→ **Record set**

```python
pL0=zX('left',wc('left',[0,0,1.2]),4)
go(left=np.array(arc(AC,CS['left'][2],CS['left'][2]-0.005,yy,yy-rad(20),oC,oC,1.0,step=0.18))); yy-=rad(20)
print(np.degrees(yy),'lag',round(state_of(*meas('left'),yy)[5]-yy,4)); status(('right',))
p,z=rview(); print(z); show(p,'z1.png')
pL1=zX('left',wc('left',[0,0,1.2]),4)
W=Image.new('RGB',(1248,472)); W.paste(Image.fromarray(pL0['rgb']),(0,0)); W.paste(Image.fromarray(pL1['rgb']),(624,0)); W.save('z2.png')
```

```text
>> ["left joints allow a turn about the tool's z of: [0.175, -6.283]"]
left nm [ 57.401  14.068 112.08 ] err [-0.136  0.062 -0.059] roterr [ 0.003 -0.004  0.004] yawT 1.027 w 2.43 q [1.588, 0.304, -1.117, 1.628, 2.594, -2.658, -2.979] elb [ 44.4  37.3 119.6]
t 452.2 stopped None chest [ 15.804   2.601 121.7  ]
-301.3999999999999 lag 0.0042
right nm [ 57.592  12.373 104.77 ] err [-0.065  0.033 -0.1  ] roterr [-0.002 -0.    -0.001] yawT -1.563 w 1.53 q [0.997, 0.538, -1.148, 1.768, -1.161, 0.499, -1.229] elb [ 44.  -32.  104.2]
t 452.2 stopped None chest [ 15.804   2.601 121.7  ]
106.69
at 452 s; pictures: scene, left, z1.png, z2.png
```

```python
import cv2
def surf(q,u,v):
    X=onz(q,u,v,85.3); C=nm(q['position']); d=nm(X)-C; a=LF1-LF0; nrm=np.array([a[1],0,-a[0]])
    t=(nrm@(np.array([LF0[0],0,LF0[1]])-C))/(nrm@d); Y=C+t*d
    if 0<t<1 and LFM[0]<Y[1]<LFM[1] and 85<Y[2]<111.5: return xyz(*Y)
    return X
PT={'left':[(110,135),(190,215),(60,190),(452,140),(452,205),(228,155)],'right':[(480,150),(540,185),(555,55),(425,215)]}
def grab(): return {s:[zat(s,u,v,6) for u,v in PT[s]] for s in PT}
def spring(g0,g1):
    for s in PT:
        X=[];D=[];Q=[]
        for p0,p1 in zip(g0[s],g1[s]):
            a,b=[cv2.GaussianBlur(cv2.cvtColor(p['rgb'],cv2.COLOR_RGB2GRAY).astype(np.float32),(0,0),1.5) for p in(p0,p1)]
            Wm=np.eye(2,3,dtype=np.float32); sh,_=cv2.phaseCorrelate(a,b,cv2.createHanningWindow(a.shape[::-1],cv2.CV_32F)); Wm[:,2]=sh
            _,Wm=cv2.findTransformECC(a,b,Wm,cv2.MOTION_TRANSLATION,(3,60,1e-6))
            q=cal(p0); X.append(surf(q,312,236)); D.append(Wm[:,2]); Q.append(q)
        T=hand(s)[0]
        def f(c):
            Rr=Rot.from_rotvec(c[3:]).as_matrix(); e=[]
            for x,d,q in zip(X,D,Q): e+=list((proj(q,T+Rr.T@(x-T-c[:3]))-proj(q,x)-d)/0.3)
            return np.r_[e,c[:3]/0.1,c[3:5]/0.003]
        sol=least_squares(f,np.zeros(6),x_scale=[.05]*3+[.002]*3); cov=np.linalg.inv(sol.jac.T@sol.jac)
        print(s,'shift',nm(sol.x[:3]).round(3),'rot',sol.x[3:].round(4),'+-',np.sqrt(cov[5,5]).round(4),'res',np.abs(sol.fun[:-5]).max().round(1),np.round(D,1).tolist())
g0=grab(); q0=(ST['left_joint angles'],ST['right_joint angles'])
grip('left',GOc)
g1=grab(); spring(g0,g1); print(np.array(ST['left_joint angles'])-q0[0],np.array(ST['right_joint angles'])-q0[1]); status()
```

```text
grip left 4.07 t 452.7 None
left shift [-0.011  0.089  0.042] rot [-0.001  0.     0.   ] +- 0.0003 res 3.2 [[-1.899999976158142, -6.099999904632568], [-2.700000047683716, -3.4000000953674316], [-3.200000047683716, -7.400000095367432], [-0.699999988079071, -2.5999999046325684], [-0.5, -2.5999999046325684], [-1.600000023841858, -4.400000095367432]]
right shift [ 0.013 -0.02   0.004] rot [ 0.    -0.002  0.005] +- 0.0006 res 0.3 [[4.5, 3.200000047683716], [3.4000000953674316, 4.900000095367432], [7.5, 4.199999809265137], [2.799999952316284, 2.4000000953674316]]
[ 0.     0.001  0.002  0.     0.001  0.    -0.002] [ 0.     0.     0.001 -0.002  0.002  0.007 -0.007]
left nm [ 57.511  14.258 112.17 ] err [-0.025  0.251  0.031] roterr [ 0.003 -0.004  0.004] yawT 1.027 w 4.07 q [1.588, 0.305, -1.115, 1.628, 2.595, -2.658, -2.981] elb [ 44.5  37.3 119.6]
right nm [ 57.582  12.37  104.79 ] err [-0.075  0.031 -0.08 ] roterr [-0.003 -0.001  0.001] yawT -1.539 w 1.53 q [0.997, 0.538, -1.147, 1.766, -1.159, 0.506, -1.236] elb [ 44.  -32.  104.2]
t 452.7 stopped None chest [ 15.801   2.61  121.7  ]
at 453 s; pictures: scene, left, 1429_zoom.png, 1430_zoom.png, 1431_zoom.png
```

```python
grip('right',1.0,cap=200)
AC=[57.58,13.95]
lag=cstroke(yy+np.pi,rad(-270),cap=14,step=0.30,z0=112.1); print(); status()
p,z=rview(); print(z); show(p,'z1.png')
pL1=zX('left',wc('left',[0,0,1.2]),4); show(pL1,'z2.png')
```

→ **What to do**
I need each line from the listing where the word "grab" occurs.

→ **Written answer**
def grab(): return {s:[zat(s,u,v,6) for u,v in PT[s]] for s in PT}
g0=grab(); q0=(ST['left_joint angles'],ST['right_joint angles'])
g1=grab(); spring(g0,g1); print(np.array(ST['left_joint angles'])-q0[0],np.array(ST['right_joint angles'])-q0[1]); status()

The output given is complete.